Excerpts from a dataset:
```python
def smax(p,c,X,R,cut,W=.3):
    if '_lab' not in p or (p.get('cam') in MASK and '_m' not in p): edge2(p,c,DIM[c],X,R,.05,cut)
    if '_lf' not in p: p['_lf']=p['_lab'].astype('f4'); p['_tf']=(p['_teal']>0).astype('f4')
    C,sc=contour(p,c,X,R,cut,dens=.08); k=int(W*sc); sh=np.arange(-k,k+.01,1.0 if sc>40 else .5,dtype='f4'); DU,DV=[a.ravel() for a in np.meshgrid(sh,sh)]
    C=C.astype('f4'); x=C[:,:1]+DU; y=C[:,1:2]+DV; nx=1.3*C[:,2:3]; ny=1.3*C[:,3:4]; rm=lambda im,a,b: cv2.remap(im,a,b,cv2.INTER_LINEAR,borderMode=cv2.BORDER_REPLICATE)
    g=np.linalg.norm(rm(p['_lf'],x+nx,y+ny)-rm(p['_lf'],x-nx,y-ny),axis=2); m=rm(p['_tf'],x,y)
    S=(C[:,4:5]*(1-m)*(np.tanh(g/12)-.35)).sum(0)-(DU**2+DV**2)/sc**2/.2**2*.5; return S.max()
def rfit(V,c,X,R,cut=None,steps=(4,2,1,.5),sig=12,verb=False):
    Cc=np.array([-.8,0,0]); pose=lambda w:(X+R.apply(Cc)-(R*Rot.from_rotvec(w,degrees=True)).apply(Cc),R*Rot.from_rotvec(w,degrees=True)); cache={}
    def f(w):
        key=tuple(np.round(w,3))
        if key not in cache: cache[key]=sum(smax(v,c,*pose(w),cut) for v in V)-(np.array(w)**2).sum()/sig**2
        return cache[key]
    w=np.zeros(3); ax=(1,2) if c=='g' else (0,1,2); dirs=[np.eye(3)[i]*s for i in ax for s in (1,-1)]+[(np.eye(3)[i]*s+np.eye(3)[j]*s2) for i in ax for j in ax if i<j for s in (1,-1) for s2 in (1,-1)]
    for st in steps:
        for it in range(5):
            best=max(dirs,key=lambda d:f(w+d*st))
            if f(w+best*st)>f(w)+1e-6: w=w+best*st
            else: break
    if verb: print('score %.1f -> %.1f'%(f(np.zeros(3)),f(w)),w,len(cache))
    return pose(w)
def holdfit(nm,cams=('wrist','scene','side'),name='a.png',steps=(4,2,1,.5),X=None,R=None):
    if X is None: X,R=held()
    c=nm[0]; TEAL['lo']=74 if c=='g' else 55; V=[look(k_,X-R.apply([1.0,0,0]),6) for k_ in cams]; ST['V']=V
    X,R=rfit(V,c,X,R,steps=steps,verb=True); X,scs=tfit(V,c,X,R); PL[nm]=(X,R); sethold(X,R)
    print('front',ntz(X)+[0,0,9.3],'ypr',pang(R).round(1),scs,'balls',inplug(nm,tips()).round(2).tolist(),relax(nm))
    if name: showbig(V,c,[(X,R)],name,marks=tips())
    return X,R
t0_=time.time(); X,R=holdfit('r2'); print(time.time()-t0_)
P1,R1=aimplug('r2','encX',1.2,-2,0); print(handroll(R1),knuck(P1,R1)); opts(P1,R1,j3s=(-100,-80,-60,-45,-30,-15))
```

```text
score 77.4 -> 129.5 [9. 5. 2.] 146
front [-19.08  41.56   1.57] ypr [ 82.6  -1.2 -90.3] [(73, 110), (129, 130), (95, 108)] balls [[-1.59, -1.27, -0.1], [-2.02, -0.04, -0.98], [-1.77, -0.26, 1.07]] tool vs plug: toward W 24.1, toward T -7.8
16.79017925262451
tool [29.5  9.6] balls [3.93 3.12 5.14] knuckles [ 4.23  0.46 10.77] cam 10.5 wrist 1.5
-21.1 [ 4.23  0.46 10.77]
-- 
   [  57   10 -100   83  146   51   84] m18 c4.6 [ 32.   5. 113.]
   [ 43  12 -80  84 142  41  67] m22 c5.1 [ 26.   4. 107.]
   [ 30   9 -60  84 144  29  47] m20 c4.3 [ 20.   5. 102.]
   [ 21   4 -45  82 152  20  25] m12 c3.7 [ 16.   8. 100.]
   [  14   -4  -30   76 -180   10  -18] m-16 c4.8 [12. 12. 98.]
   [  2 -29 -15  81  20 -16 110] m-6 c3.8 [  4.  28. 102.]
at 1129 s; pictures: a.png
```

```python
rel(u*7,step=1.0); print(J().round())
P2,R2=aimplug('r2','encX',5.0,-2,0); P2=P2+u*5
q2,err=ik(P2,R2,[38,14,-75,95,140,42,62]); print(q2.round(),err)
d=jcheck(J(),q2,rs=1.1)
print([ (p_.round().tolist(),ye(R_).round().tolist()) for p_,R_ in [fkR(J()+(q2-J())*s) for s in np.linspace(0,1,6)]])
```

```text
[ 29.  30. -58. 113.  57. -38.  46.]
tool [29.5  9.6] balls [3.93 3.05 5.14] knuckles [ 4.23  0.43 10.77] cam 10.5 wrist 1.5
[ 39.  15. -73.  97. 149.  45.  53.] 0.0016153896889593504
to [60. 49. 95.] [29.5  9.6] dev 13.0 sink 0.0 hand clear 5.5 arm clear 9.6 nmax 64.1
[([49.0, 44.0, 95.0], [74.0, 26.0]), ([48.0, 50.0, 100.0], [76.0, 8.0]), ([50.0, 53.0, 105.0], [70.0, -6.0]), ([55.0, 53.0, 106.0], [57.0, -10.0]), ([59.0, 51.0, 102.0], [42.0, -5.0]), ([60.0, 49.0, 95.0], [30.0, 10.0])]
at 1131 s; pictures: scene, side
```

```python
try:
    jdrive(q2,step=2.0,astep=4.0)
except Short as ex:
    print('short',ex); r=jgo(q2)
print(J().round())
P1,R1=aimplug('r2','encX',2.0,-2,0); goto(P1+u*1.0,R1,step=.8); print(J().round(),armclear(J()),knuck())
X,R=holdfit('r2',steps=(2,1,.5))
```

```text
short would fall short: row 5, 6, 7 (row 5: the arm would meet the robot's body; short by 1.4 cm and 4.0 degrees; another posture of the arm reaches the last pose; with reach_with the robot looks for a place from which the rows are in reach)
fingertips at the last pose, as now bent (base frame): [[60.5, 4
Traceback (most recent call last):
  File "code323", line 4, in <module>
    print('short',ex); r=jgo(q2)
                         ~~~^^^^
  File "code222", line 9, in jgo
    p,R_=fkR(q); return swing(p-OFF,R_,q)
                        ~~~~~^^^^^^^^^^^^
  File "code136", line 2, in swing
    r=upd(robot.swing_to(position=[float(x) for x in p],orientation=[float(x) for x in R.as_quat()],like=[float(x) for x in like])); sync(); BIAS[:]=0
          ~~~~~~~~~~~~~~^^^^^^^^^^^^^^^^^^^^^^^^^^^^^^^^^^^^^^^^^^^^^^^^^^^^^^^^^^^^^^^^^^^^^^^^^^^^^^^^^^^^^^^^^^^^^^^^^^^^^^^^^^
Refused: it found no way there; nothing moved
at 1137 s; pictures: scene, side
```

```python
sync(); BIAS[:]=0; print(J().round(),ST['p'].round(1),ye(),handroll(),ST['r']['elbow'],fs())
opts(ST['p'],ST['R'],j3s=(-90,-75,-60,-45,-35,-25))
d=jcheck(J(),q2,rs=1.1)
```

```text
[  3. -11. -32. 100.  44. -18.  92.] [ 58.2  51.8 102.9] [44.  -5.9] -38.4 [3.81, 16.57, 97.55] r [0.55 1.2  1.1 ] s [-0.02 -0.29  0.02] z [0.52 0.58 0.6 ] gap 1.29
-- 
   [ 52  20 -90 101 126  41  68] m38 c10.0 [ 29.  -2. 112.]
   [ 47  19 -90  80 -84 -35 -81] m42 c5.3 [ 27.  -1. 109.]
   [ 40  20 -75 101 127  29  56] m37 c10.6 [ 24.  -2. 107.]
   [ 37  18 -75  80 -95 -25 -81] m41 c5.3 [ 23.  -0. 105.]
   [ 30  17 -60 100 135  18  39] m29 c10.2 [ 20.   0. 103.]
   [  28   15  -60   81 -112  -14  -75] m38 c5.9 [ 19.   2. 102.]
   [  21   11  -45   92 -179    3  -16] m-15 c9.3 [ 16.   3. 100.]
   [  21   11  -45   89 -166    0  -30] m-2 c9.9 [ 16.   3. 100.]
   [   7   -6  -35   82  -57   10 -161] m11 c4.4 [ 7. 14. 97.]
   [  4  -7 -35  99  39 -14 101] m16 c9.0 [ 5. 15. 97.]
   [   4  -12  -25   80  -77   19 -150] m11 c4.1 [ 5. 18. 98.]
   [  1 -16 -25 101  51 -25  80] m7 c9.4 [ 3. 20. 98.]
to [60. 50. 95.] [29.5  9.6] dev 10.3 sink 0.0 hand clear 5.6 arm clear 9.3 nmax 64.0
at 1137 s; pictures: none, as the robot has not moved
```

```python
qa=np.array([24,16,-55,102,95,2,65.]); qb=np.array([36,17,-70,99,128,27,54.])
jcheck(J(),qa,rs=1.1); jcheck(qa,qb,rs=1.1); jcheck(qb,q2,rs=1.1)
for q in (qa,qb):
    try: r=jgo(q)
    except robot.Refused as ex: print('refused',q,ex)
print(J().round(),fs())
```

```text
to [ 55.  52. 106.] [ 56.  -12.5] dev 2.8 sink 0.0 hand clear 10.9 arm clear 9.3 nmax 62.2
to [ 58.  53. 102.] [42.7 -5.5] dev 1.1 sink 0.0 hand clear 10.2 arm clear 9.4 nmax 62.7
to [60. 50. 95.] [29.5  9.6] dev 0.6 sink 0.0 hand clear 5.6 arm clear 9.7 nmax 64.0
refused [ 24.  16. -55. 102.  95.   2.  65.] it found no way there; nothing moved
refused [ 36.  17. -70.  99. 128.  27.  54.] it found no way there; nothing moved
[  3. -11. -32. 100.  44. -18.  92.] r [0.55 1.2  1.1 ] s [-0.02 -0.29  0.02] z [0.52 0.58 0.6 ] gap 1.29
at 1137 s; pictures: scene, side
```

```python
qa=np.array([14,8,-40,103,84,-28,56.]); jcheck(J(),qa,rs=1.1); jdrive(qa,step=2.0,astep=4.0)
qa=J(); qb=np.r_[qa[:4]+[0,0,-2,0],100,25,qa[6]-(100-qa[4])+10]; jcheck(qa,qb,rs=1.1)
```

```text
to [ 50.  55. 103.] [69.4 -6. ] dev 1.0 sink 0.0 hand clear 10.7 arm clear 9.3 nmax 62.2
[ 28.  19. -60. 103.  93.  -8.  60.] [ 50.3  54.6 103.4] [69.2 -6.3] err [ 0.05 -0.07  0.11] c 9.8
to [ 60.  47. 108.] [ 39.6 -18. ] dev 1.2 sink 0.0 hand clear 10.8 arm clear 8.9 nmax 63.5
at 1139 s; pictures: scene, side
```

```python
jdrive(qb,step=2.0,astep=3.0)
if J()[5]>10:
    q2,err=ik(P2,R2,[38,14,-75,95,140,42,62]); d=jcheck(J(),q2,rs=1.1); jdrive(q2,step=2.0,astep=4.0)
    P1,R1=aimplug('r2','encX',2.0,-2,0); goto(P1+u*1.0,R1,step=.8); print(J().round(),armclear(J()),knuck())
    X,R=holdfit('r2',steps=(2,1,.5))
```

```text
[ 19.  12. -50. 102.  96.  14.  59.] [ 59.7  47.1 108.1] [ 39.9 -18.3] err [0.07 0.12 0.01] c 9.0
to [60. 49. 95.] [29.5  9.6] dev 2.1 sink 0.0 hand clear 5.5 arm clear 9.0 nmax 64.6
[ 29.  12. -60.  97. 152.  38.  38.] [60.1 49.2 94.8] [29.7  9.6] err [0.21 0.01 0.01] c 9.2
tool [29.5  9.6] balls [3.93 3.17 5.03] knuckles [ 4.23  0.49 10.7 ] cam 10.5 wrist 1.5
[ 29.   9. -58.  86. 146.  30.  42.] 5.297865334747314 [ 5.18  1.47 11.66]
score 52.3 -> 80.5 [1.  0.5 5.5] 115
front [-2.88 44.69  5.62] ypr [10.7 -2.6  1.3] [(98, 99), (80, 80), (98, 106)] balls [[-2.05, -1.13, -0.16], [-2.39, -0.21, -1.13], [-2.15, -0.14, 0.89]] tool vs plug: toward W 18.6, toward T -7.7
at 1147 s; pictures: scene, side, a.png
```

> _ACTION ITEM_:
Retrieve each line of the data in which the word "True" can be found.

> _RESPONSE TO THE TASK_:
    Cc=np.array([-.8,0,0]); pose=lambda w:(X+R.apply(Cc)-(R*Rot.from_rotvec(w,degrees=True)).apply(Cc),R*Rot.from_rotvec(w,degrees=True)); cache={}
    X,R=rfit(V,c,X,R,steps=steps,verb=True); X,scs=tfit(V,c,X,R); PL[nm]=(X,R); sethold(X,R)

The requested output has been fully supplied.